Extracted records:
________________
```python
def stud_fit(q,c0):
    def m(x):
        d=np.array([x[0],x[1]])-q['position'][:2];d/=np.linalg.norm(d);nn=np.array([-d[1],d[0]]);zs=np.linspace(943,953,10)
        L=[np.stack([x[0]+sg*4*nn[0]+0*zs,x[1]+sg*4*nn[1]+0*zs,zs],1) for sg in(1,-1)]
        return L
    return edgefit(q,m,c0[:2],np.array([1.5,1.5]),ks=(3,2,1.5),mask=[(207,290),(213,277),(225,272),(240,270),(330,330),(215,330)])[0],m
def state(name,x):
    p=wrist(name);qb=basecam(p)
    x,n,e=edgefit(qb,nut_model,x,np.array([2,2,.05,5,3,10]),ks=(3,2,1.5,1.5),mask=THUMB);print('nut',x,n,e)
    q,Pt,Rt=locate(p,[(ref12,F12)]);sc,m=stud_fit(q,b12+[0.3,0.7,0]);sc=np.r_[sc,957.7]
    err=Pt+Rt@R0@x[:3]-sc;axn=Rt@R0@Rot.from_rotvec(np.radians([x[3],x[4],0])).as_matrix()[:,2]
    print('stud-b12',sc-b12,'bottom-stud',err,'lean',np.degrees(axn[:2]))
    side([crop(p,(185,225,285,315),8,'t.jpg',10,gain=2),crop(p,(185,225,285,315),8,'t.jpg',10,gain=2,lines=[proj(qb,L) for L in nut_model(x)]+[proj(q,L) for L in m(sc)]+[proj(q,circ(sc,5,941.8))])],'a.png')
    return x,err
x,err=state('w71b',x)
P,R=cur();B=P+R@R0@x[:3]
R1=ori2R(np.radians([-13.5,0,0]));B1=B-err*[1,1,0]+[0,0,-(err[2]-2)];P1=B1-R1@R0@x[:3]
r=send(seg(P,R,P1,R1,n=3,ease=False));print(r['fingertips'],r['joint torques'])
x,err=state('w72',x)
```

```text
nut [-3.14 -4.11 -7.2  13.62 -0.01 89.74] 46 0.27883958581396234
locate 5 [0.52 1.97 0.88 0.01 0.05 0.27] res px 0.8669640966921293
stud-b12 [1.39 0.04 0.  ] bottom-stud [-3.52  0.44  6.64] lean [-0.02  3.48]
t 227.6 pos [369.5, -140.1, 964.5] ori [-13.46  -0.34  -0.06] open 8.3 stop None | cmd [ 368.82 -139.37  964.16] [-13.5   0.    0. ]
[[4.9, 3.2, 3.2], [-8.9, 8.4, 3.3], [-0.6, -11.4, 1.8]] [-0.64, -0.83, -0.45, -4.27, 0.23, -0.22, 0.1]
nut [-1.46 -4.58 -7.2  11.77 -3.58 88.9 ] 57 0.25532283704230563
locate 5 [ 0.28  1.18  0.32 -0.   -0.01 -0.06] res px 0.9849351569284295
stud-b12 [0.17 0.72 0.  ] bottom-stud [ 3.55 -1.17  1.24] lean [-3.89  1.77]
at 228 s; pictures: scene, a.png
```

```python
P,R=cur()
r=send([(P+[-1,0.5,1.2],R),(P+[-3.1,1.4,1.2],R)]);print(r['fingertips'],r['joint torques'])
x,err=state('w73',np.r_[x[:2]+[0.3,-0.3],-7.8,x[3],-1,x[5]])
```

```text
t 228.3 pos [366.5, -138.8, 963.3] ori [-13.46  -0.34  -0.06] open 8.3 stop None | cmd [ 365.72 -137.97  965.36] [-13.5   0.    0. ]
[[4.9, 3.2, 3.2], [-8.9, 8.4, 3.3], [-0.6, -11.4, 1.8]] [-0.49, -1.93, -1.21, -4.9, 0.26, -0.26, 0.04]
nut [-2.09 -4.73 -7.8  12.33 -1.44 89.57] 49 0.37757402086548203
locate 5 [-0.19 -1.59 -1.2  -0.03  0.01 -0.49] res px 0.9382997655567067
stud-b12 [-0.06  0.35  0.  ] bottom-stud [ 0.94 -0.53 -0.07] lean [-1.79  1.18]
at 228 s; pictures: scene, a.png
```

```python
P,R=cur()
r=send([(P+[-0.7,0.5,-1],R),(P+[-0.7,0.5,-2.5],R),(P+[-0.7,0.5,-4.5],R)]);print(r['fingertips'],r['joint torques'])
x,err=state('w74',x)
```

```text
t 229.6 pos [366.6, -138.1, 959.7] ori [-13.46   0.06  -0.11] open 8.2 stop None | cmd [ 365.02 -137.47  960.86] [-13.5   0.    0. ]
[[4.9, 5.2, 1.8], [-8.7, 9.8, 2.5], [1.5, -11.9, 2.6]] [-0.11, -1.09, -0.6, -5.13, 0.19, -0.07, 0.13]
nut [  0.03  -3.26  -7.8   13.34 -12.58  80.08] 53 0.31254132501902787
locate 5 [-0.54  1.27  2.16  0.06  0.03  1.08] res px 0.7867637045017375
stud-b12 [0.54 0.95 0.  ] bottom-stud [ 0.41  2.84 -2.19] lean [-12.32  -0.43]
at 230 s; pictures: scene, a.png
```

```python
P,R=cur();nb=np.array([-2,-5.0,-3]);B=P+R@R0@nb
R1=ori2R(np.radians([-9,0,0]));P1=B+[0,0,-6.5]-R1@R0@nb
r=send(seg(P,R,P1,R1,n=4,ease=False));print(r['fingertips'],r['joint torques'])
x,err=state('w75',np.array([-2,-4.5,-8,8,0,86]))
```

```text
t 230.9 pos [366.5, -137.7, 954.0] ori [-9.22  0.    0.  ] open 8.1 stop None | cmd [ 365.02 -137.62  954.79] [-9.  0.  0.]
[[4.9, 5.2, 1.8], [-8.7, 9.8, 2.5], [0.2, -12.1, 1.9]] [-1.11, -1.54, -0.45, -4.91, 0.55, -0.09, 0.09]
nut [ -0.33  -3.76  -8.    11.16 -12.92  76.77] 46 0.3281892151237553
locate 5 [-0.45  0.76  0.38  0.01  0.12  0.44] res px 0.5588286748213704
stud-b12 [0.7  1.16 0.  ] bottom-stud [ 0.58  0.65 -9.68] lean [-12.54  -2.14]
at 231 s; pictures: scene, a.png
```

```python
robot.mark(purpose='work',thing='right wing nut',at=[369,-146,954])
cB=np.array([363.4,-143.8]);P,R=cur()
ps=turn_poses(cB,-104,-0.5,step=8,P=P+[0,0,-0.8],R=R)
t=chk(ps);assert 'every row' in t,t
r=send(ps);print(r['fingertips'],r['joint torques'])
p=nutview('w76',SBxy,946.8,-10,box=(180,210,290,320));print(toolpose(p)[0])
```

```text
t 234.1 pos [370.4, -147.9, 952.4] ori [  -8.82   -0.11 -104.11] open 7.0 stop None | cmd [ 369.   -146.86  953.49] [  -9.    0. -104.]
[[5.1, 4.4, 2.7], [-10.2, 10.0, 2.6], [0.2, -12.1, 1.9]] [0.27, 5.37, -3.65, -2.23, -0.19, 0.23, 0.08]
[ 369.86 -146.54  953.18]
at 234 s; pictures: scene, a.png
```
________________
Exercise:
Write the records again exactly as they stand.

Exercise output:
```python
def stud_fit(q,c0):
    def m(x):
        d=np.array([x[0],x[1]])-q['position'][:2];d/=np.linalg.norm(d);nn=np.array([-d[1],d[0]]);zs=np.linspace(943,953,10)
        L=[np.stack([x[0]+sg*4*nn[0]+0*zs,x[1]+sg*4*nn[1]+0*zs,zs],1) for sg in(1,-1)]
        return L
    return edgefit(q,m,c0[:2],np.array([1.5,1.5]),ks=(3,2,1.5),mask=[(207,290),(213,277),(225,272),(240,270),(330,330),(215,330)])[0],m
def state(name,x):
    p=wrist(name);qb=basecam(p)
    x,n,e=edgefit(qb,nut_model,x,np.array([2,2,.05,5,3,10]),ks=(3,2,1.5,1.5),mask=THUMB);print('nut',x,n,e)
    q,Pt,Rt=locate(p,[(ref12,F12)]);sc,m=stud_fit(q,b12+[0.3,0.7,0]);sc=np.r_[sc,957.7]
    err=Pt+Rt@R0@x[:3]-sc;axn=Rt@R0@Rot.from_rotvec(np.radians([x[3],x[4],0])).as_matrix()[:,2]
    print('stud-b12',sc-b12,'bottom-stud',err,'lean',np.degrees(axn[:2]))
    side([crop(p,(185,225,285,315),8,'t.jpg',10,gain=2),crop(p,(185,225,285,315),8,'t.jpg',10,gain=2,lines=[proj(qb,L) for L in nut_model(x)]+[proj(q,L) for L in m(sc)]+[proj(q,circ(sc,5,941.8))])],'a.png')
    return x,err
x,err=state('w71b',x)
P,R=cur();B=P+R@R0@x[:3]
R1=ori2R(np.radians([-13.5,0,0]));B1=B-err*[1,1,0]+[0,0,-(err[2]-2)];P1=B1-R1@R0@x[:3]
r=send(seg(P,R,P1,R1,n=3,ease=False));print(r['fingertips'],r['joint torques'])
x,err=state('w72',x)
```

```text
nut [-3.14 -4.11 -7.2  13.62 -0.01 89.74] 46 0.27883958581396234
locate 5 [0.52 1.97 0.88 0.01 0.05 0.27] res px 0.8669640966921293
stud-b12 [1.39 0.04 0.  ] bottom-stud [-3.52  0.44  6.64] lean [-0.02  3.48]
t 227.6 pos [369.5, -140.1, 964.5] ori [-13.46  -0.34  -0.06] open 8.3 stop None | cmd [ 368.82 -139.37  964.16] [-13.5   0.    0. ]
[[4.9, 3.2, 3.2], [-8.9, 8.4, 3.3], [-0.6, -11.4, 1.8]] [-0.64, -0.83, -0.45, -4.27, 0.23, -0.22, 0.1]
nut [-1.46 -4.58 -7.2  11.77 -3.58 88.9 ] 57 0.25532283704230563
locate 5 [ 0.28  1.18  0.32 -0.   -0.01 -0.06] res px 0.9849351569284295
stud-b12 [0.17 0.72 0.  ] bottom-stud [ 3.55 -1.17  1.24] lean [-3.89  1.77]
at 228 s; pictures: scene, a.png
```

```python
P,R=cur()
r=send([(P+[-1,0.5,1.2],R),(P+[-3.1,1.4,1.2],R)]);print(r['fingertips'],r['joint torques'])
x,err=state('w73',np.r_[x[:2]+[0.3,-0.3],-7.8,x[3],-1,x[5]])
```

```text
t 228.3 pos [366.5, -138.8, 963.3] ori [-13.46  -0.34  -0.06] open 8.3 stop None | cmd [ 365.72 -137.97  965.36] [-13.5   0.    0. ]
[[4.9, 3.2, 3.2], [-8.9, 8.4, 3.3], [-0.6, -11.4, 1.8]] [-0.49, -1.93, -1.21, -4.9, 0.26, -0.26, 0.04]
nut [-2.09 -4.73 -7.8  12.33 -1.44 89.57] 49 0.37757402086548203
locate 5 [-0.19 -1.59 -1.2  -0.03  0.01 -0.49] res px 0.9382997655567067
stud-b12 [-0.06  0.35  0.  ] bottom-stud [ 0.94 -0.53 -0.07] lean [-1.79  1.18]
at 228 s; pictures: scene, a.png
```

```python
P,R=cur()
r=send([(P+[-0.7,0.5,-1],R),(P+[-0.7,0.5,-2.5],R),(P+[-0.7,0.5,-4.5],R)]);print(r['fingertips'],r['joint torques'])
x,err=state('w74',x)
```

```text
t 229.6 pos [366.6, -138.1, 959.7] ori [-13.46   0.06  -0.11] open 8.2 stop None | cmd [ 365.02 -137.47  960.86] [-13.5   0.    0. ]
[[4.9, 5.2, 1.8], [-8.7, 9.8, 2.5], [1.5, -11.9, 2.6]] [-0.11, -1.09, -0.6, -5.13, 0.19, -0.07, 0.13]
nut [  0.03  -3.26  -7.8   13.34 -12.58  80.08] 53 0.31254132501902787
locate 5 [-0.54  1.27  2.16  0.06  0.03  1.08] res px 0.7867637045017375
stud-b12 [0.54 0.95 0.  ] bottom-stud [ 0.41  2.84 -2.19] lean [-12.32  -0.43]
at 230 s; pictures: scene, a.png
```

```python
P,R=cur();nb=np.array([-2,-5.0,-3]);B=P+R@R0@nb
R1=ori2R(np.radians([-9,0,0]));P1=B+[0,0,-6.5]-R1@R0@nb
r=send(seg(P,R,P1,R1,n=4,ease=False));print(r['fingertips'],r['joint torques'])
x,err=state('w75',np.array([-2,-4.5,-8,8,0,86]))
```

```text
t 230.9 pos [366.5, -137.7, 954.0] ori [-9.22  0.    0.  ] open 8.1 stop None | cmd [ 365.02 -137.62  954.79] [-9.  0.  0.]
[[4.9, 5.2, 1.8], [-8.7, 9.8, 2.5], [0.2, -12.1, 1.9]] [-1.11, -1.54, -0.45, -4.91, 0.55, -0.09, 0.09]
nut [ -0.33  -3.76  -8.    11.16 -12.92  76.77] 46 0.3281892151237553
locate 5 [-0.45  0.76  0.38  0.01  0.12  0.44] res px 0.5588286748213704
stud-b12 [0.7  1.16 0.  ] bottom-stud [ 0.58  0.65 -9.68] lean [-12.54  -2.14]
at 231 s; pictures: scene, a.png
```

```python
robot.mark(purpose='work',thing='right wing nut',at=[369,-146,954])
cB=np.array([363.4,-143.8]);P,R=cur()
ps=turn_poses(cB,-104,-0.5,step=8,P=P+[0,0,-0.8],R=R)
t=chk(ps);assert 'every row' in t,t
r=send(ps);print(r['fingertips'],r['joint torques'])
p=nutview('w76',SBxy,946.8,-10,box=(180,210,290,320));print(toolpose(p)[0])
```

```text
t 234.1 pos [370.4, -147.9, 952.4] ori [  -8.82   -0.11 -104.11] open 7.0 stop None | cmd [ 369.   -146.86  953.49] [  -9.    0. -104.]
[[5.1, 4.4, 2.7], [-10.2, 10.0, 2.6], [0.2, -12.1, 1.9]] [0.27, 5.37, -3.65, -2.23, -0.19, 0.23, 0.08]
[ 369.86 -146.54  953.18]
at 234 s; pictures: scene, a.png
```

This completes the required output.